Pendant le confinement, une ordonnance de protection a été mise en place pour venir en aide aux femmes victimes de violences conjugales. Cette ordonnance peut être obtenue sans avoir porté plainte, et elle est signée par un.e juge aux affaires familiales. Elle permet un éloignement du conjoint violent en imposant un nouveau lieu de confinement. Il est aussi possible de demander l’ordonnance en ligne. Mais le plus efficace reste de contacter une association d’accompagnement des femmes victimes de violences, comme Solidarité Femme ou le Planning Familial entre autres.

Aujourd’hui, en France, 33 femmes sont déjà décédées depuis le 1er janvier 2020 (donnée mise à jour le 6 mai 2020).

En Allemagne, une pétition circule depuis novembre 2019 pour faire réagir le gouvernement face à la statistique inquiétante d’un décès tous les 3 jours, « Stoppt das Töten von Frauen #saveXX ». Le mot « feminizid » n’est effectivement toujours pas reconnu en Allemagne. Une étude aurait permis de prouver qu’il y aurait eu 251 féminicides en 2019. Cependant, les policiers allemands ne classent pas les violences par motif. Cela peut donc laisser penser qu’il y en a eu en réalité beaucoup plus.

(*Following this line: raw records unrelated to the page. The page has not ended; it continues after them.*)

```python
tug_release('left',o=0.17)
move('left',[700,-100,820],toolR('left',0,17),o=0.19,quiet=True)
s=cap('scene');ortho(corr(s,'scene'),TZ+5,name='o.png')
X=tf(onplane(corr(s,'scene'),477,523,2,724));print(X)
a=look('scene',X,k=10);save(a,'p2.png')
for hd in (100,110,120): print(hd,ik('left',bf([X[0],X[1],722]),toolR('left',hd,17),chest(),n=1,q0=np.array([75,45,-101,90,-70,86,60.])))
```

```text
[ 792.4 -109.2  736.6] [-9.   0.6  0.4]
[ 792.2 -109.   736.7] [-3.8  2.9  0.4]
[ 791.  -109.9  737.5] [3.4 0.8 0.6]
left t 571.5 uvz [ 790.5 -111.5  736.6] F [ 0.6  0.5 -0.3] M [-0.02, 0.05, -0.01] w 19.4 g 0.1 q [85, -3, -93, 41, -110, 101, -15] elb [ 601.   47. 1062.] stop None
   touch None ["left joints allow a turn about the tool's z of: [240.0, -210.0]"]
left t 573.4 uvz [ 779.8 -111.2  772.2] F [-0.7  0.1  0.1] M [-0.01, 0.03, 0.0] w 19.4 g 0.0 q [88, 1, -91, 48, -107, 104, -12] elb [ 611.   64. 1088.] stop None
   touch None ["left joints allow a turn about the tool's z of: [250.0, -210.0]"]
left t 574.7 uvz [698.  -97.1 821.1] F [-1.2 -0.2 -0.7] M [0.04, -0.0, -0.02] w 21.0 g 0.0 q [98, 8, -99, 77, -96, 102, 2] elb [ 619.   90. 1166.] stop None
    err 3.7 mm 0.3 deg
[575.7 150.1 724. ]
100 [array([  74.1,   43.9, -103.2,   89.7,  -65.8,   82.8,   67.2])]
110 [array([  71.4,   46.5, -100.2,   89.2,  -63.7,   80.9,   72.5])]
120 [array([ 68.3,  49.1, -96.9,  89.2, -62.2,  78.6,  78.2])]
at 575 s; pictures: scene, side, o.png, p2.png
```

Les groupements revendiquent l’application de la Convention d’Istanbul, qui est un traité international du Conseil de l’Europe. Cette convention sur la prévention et la lutte contre la violence à l’égard des femmes et la violence domestique a été ratifiée en 2011. Elle a été signée en 2018 par 46 Etats, ainsi que par l’Union Européenne. Cette convention vise à l’élimination de toutes les formes de violences envers les femmes. Cela comprend donc les violences conjugales et les féminicides en général. Cette convention a un effet juridiquement contraignant pour les Etats signataires du traité. Elle offre notamment un cadre juridique complet afin de prévenir les violences, de protéger les victimes, et de stopper l’impunité des auteurs des violences.

La mise en place d’un système d’aide et d’alerte pour les femmes confinées est également réclamé. En effet, les places restent extrêmement manquantes en foyer d’accueil des femmes subissant des violences (15 000 places manquantes environ).

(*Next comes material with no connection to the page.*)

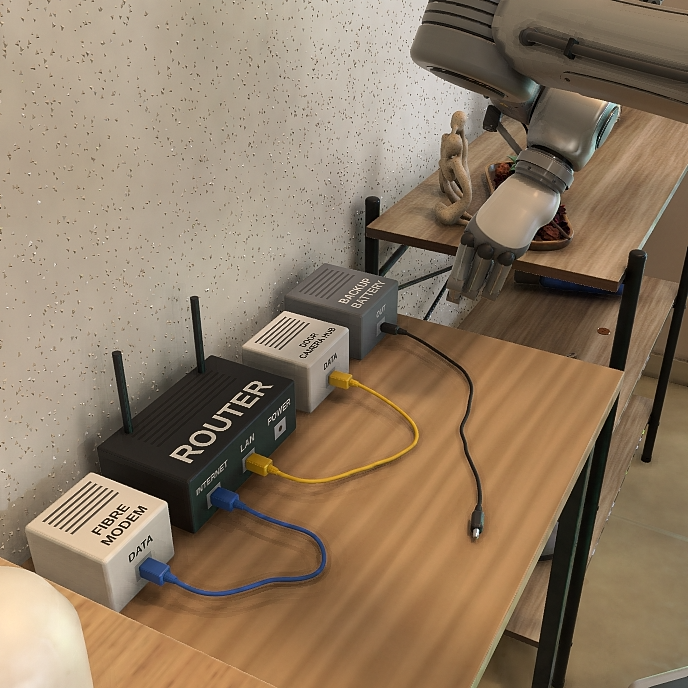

L’Espagne a été le premier pays à réagir face à la possibilité de l’augmentation des violences au sein des foyers pendant la période de confinement. C’est plus précisément le gouvernement des Îles Canaries qui a été le plus réactif. Un système d’alerte a été mis en place dès la mi-mars nommé « Mascarilla-19 ». En effet, il suffit de demander un “Mascarilla-19 », traduit littéralement un « Masque-19 », à la pharmacie. Il s’agit en réalité d’un code afin que le pharmacien ou la pharmacienne contacte immédiatement le 112, qui est le numéro d’urgence dans ces situations de violences.

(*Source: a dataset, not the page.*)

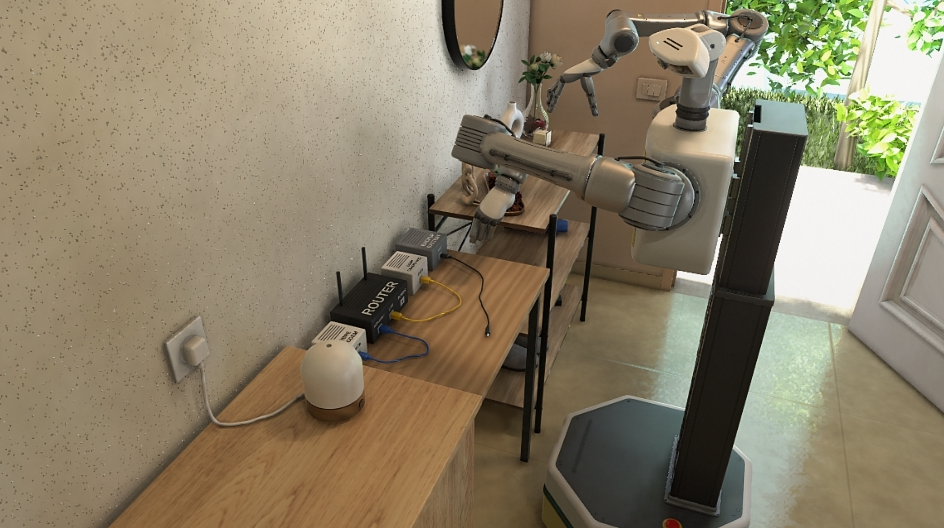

Cette campagne a rapidement été partagée sur les réseaux sociaux. Elle a ensuite été étendue aux régions de Madrid et de Valence. Mais cette campagne a également fait écho à l’international. En France, le ministre de l’intérieur s’est inspiré de l’Espagne pour  mettre en place un dispositif d’alerte en pharmacie, et permettre l’intervention des forces de l’ordre.

Numéros à contacter en cas de violences :

39 19 « Violences Femmes infos » pour toutes les violences : violences conjugales, violences sexuelles, mariages forcés, mutilations sexuelles féminines, violences au travail : anonyme, numéro gratuit depuis un poste fixe ou depuis un mobile en métropole, ligne ouverte du lundi au vendredi de 9h à 22h et samedi et dimanche et jours fériés de 9h à 18h.

0 800 05 95 95 « SOS Viols Femmes Informations » : anonyme, gratuit depuis un poste fixe du lundi au vendredi de 10h à 19h.

119 « Allô enfance en danger » : gratuit, ouvert 24h/24 et 7jours/7.